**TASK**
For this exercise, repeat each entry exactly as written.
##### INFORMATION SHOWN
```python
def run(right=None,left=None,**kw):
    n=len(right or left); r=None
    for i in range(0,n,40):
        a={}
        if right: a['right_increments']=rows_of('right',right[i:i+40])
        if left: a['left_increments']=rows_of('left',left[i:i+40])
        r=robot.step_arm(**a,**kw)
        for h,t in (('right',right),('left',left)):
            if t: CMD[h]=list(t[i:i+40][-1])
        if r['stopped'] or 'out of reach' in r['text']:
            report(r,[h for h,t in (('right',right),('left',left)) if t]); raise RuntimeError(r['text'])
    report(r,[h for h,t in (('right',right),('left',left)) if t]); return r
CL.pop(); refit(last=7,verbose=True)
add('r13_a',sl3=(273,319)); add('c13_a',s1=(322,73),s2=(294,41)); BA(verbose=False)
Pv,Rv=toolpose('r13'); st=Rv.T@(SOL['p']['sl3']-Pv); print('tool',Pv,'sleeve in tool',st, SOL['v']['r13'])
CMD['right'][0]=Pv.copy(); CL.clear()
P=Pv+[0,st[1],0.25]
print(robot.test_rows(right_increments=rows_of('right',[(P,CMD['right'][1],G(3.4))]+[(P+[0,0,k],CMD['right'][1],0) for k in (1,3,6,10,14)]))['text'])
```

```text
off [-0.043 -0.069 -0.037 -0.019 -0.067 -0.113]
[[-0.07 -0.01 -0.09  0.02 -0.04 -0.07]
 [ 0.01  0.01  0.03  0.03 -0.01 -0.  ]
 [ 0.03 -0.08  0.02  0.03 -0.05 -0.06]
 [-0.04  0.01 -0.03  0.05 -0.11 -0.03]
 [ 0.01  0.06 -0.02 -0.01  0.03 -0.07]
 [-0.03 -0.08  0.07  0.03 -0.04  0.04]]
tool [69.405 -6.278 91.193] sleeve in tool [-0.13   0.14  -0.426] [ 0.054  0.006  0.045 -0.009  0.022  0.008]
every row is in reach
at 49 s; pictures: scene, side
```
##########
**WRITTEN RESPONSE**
```python
def run(right=None,left=None,**kw):
    n=len(right or left); r=None
    for i in range(0,n,40):
        a={}
        if right: a['right_increments']=rows_of('right',right[i:i+40])
        if left: a['left_increments']=rows_of('left',left[i:i+40])
        r=robot.step_arm(**a,**kw)
        for h,t in (('right',right),('left',left)):
            if t: CMD[h]=list(t[i:i+40][-1])
        if r['stopped'] or 'out of reach' in r['text']:
            report(r,[h for h,t in (('right',right),('left',left)) if t]); raise RuntimeError(r['text'])
    report(r,[h for h,t in (('right',right),('left',left)) if t]); return r
CL.pop(); refit(last=7,verbose=True)
add('r13_a',sl3=(273,319)); add('c13_a',s1=(322,73),s2=(294,41)); BA(verbose=False)
Pv,Rv=toolpose('r13'); st=Rv.T@(SOL['p']['sl3']-Pv); print('tool',Pv,'sleeve in tool',st, SOL['v']['r13'])
CMD['right'][0]=Pv.copy(); CL.clear()
P=Pv+[0,st[1],0.25]
print(robot.test_rows(right_increments=rows_of('right',[(P,CMD['right'][1],G(3.4))]+[(P+[0,0,k],CMD['right'][1],0) for k in (1,3,6,10,14)]))['text'])
```

```text
off [-0.043 -0.069 -0.037 -0.019 -0.067 -0.113]
[[-0.07 -0.01 -0.09  0.02 -0.04 -0.07]
 [ 0.01  0.01  0.03  0.03 -0.01 -0.  ]
 [ 0.03 -0.08  0.02  0.03 -0.05 -0.06]
 [-0.04  0.01 -0.03  0.05 -0.11 -0.03]
 [ 0.01  0.06 -0.02 -0.01  0.03 -0.07]
 [-0.03 -0.08  0.07  0.03 -0.04  0.04]]
tool [69.405 -6.278 91.193] sleeve in tool [-0.13   0.14  -0.426] [ 0.054  0.006  0.045 -0.009  0.022  0.008]
every row is in reach
at 49 s; pictures: scene, side
```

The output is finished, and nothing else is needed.